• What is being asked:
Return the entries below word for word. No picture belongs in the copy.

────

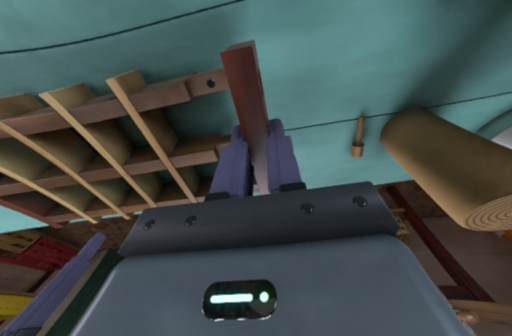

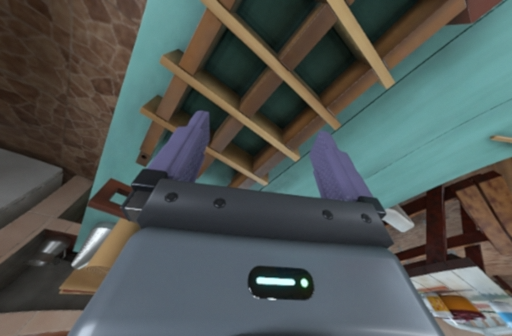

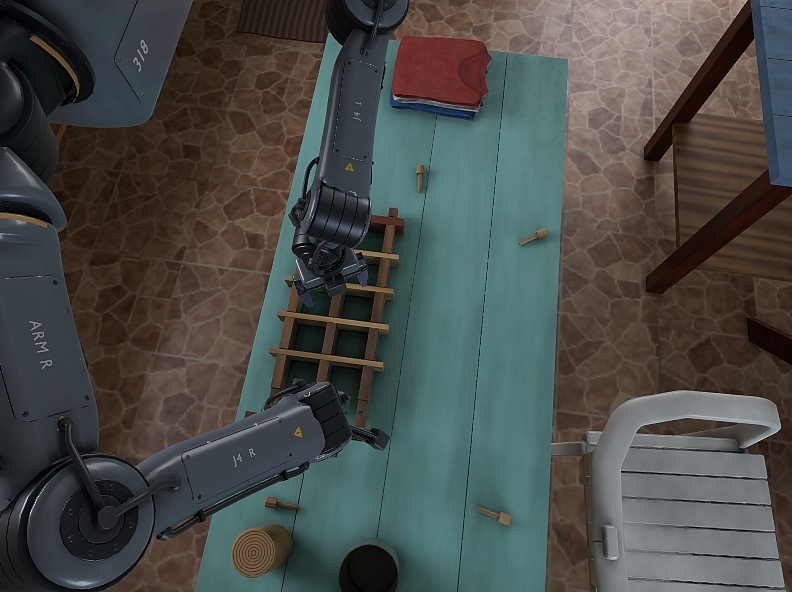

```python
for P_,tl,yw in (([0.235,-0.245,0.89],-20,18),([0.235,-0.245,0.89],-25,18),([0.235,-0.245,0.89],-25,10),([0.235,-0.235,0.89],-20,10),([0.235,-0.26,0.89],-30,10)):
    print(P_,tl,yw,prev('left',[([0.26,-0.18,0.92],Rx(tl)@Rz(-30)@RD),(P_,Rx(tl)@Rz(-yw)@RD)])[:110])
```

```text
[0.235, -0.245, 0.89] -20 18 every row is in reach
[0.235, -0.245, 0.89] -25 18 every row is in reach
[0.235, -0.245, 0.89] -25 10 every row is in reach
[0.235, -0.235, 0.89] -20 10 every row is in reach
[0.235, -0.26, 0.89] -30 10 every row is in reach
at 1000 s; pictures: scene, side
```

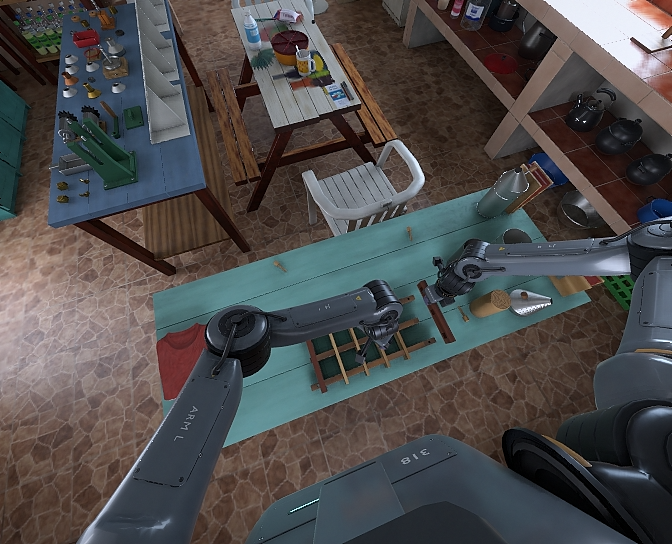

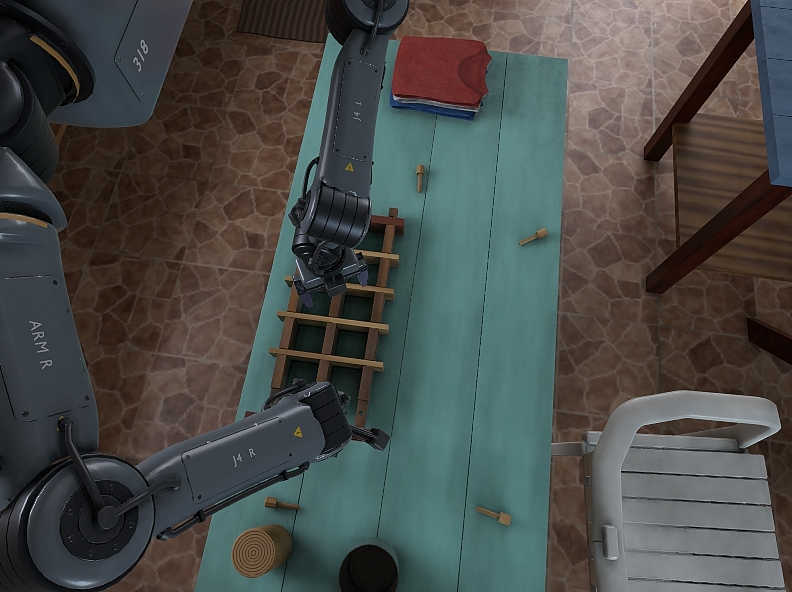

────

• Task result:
```python
for P_,tl,yw in (([0.235,-0.245,0.89],-20,18),([0.235,-0.245,0.89],-25,18),([0.235,-0.245,0.89],-25,10),([0.235,-0.235,0.89],-20,10),([0.235,-0.26,0.89],-30,10)):
    print(P_,tl,yw,prev('left',[([0.26,-0.18,0.92],Rx(tl)@Rz(-30)@RD),(P_,Rx(tl)@Rz(-yw)@RD)])[:110])
```

```text
[0.235, -0.245, 0.89] -20 18 every row is in reach
[0.235, -0.245, 0.89] -25 18 every row is in reach
[0.235, -0.245, 0.89] -25 10 every row is in reach
[0.235, -0.235, 0.89] -20 10 every row is in reach
[0.235, -0.26, 0.89] -30 10 every row is in reach
at 1000 s; pictures: scene, side
```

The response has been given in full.